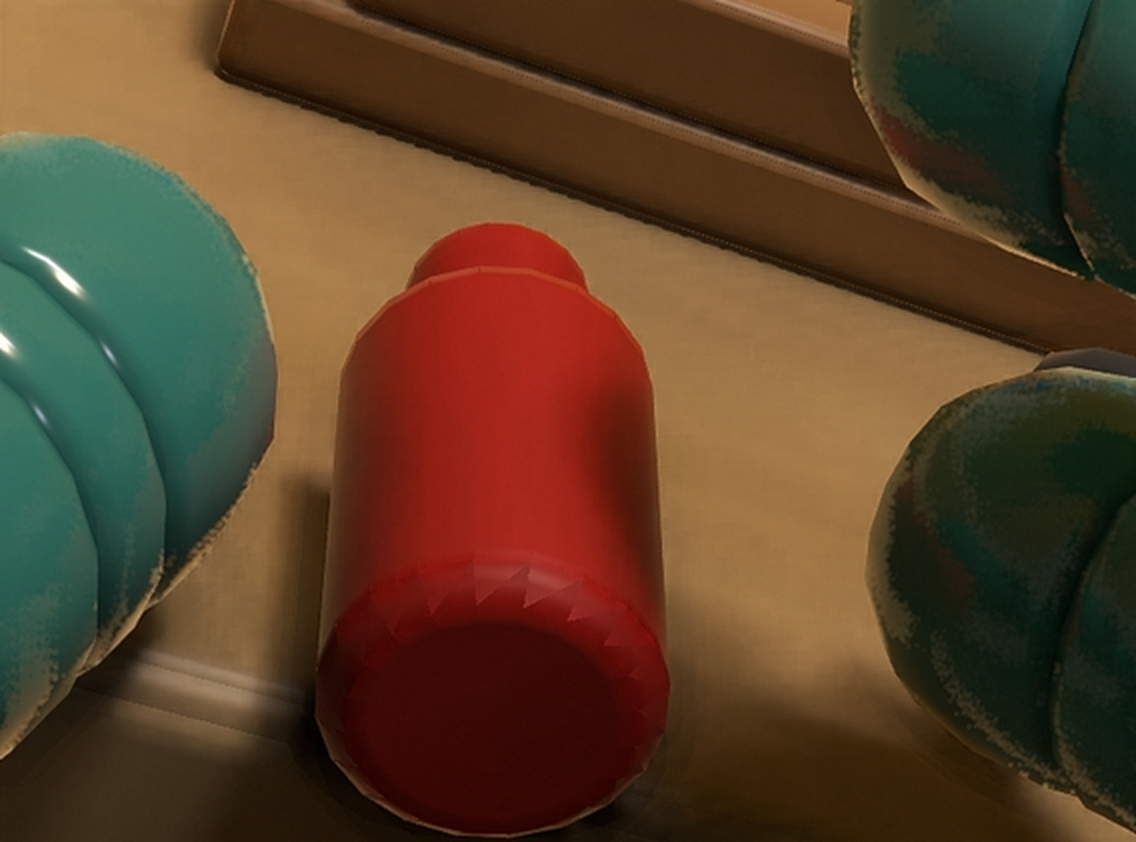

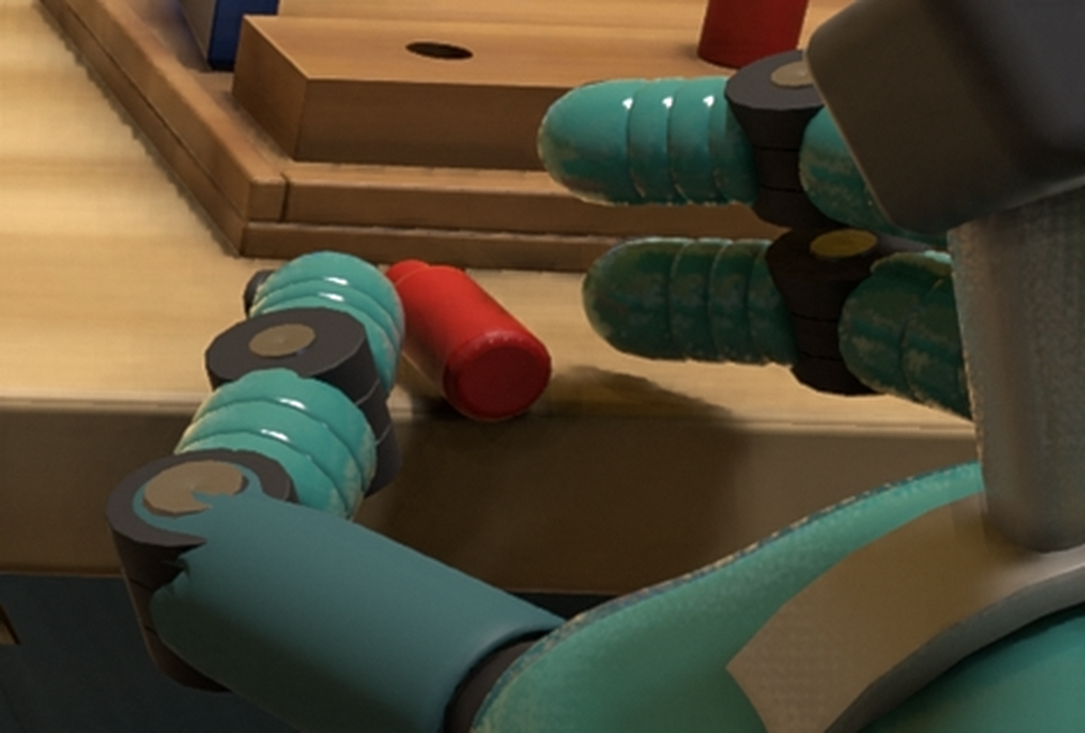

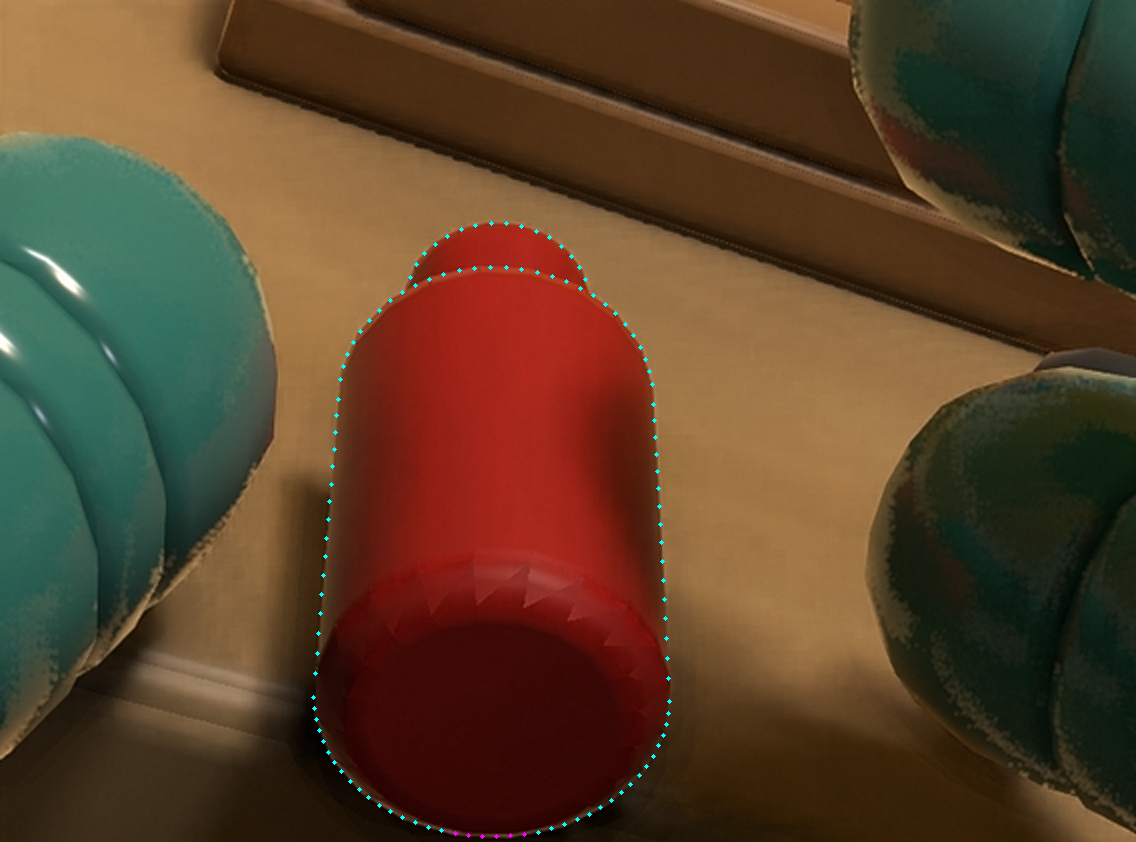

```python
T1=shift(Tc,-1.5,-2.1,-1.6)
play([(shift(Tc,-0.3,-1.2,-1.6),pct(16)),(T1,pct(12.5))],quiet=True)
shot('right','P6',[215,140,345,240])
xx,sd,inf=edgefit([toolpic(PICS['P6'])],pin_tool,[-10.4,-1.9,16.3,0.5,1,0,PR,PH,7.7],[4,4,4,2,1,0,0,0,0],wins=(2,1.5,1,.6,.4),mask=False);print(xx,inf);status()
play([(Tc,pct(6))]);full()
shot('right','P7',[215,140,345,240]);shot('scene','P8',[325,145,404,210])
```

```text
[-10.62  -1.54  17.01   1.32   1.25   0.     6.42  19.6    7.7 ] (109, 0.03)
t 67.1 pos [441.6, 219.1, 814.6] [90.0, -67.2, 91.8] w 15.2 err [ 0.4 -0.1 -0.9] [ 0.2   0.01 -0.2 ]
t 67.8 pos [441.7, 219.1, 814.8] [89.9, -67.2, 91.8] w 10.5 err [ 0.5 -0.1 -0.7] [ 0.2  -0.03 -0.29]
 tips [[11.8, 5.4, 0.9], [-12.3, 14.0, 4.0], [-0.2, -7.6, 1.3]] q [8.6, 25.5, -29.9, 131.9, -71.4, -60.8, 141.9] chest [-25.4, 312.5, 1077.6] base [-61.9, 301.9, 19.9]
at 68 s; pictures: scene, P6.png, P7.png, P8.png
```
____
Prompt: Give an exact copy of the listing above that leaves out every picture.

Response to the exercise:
```python
T1=shift(Tc,-1.5,-2.1,-1.6)
play([(shift(Tc,-0.3,-1.2,-1.6),pct(16)),(T1,pct(12.5))],quiet=True)
shot('right','P6',[215,140,345,240])
xx,sd,inf=edgefit([toolpic(PICS['P6'])],pin_tool,[-10.4,-1.9,16.3,0.5,1,0,PR,PH,7.7],[4,4,4,2,1,0,0,0,0],wins=(2,1.5,1,.6,.4),mask=False);print(xx,inf);status()
play([(Tc,pct(6))]);full()
shot('right','P7',[215,140,345,240]);shot('scene','P8',[325,145,404,210])
```

```text
[-10.62  -1.54  17.01   1.32   1.25   0.     6.42  19.6    7.7 ] (109, 0.03)
t 67.1 pos [441.6, 219.1, 814.6] [90.0, -67.2, 91.8] w 15.2 err [ 0.4 -0.1 -0.9] [ 0.2   0.01 -0.2 ]
t 67.8 pos [441.7, 219.1, 814.8] [89.9, -67.2, 91.8] w 10.5 err [ 0.5 -0.1 -0.7] [ 0.2  -0.03 -0.29]
 tips [[11.8, 5.4, 0.9], [-12.3, 14.0, 4.0], [-0.2, -7.6, 1.3]] q [8.6, 25.5, -29.9, 131.9, -71.4, -60.8, 141.9] chest [-25.4, 312.5, 1077.6] base [-61.9, 301.9, 19.9]
at 68 s; pictures: scene, P6.png, P7.png, P8.png
```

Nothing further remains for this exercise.